Slip vs. Relapse
Depending on who you ask, a “slip” and a “relapse” have several different meanings.
Many people who follow a strict program of recovery would say that a slip and a relapse are one in the same.
Many addiction professionals, however, make a distinction between the two and it all boils down to intention.
For those who distinguish between the two, a slip refers to an accidental intake of alcohol or drugs. For example, you are at a wedding and alcohol is being served but you are careful to drink a non-alcoholic beverage. In the midst of the festivities however, someone places their alcoholic drink next to yours and you inadvertently pick up the wrong glass and take a swig without checking. Now, if your intention was not to drink alcohol and you made an honest mistake, and as long as you don’t continue to drink out of the wrong glass, and go back for more, then you could call this a slip, or slip up, and not even have to change your sobriety date. (I have heard of some hardcore people in the program who would say otherwise, though.)
A slip can also be intentional but usually implies that it was a very short-lived period of use. Like a one time, or one day sort of thing.
Lastly, there are those who will say that “slip” is just another term for relapse. Some people may say they’ve had a slip in order to minimize the fact that they relapsed. It sounds less severe. For example, an alcoholic who begins drinking again but only on weekends might call these weekend binges slips, but, even if it is only a couple of days out of the week, it is the pattern of behavior – drinking behavior – that constitutes a relapse.
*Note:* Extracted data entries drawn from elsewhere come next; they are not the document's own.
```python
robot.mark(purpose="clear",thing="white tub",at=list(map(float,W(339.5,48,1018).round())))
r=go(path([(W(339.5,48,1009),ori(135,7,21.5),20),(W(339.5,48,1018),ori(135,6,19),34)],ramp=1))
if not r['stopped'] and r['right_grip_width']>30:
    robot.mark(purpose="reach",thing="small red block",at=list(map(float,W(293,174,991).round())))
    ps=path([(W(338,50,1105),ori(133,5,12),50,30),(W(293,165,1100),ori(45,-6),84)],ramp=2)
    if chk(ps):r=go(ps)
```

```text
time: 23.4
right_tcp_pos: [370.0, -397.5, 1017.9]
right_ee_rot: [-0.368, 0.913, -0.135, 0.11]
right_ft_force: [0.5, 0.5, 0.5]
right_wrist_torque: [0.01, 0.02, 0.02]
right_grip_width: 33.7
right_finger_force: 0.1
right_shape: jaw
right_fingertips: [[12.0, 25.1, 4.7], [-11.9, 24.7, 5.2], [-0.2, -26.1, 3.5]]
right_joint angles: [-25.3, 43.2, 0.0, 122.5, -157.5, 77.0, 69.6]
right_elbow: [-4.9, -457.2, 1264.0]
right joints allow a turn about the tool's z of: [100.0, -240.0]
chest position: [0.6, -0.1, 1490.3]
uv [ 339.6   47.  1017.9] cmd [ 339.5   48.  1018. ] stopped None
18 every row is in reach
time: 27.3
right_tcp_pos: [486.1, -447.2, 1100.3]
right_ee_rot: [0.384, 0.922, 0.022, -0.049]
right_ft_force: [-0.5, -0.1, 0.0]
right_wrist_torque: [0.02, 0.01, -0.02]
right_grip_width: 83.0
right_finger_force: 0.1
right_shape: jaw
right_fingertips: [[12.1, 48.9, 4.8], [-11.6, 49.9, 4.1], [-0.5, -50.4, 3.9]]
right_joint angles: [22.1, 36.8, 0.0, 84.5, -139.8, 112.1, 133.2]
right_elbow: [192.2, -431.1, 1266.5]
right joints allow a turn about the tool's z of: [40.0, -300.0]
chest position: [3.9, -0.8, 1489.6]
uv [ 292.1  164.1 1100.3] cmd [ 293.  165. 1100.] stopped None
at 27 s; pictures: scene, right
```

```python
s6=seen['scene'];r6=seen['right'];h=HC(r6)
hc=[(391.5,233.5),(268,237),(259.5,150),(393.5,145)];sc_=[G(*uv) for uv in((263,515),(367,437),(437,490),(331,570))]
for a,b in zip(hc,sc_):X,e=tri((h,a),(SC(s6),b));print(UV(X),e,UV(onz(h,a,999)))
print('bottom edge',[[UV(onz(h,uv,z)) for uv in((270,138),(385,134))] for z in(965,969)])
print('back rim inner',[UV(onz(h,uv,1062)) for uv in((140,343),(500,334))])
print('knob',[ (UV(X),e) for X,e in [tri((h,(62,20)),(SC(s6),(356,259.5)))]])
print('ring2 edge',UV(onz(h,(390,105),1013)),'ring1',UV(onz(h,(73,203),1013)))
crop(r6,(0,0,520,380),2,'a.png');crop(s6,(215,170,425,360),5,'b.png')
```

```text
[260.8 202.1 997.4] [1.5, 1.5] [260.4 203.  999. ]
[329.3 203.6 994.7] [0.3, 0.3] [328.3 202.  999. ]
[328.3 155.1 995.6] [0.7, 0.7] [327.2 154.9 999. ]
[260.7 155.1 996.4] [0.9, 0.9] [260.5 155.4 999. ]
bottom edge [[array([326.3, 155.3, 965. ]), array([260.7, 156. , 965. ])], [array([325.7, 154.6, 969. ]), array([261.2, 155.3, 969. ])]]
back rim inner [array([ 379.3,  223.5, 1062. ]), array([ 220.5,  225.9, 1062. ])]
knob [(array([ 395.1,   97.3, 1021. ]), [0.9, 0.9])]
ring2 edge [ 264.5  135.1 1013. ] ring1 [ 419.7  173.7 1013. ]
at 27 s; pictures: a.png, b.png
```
A relapse means you have made a conscious decision to abandon your sobriety and sober lifestyle to return to your old behaviors and thought processes. There is premeditation with a full-blown relapse. You actually obtain and consume alcohol or your drug of choice. You know the consequences, you have been in recovery but, you choose your addiction over everything you have been working toward in sobriety.
In this sense, a relapse is far more serious than a slip because it means you have returned to your former addiction. A relapse often starts off as a slip but then continues and gets progressively worse. A relapse can last anywhere from a few days to a few (or more) years. The longer the relapse, the more likely it is that the current attempt at sobriety has been completely abandoned.
It’s up to the person who slipped to decide whether they should change their clean date or date of sobriety. Those who take their sobriety seriously and choose to look at their slip as a close call to going back down a dangerous road will see the importance of being honest with themselves and others. This type of person will most likely decide that it is best to be humble about their clean date and reset it to reflect their most recent use of drugs and/or alcohol, however brief that moment of use may have been.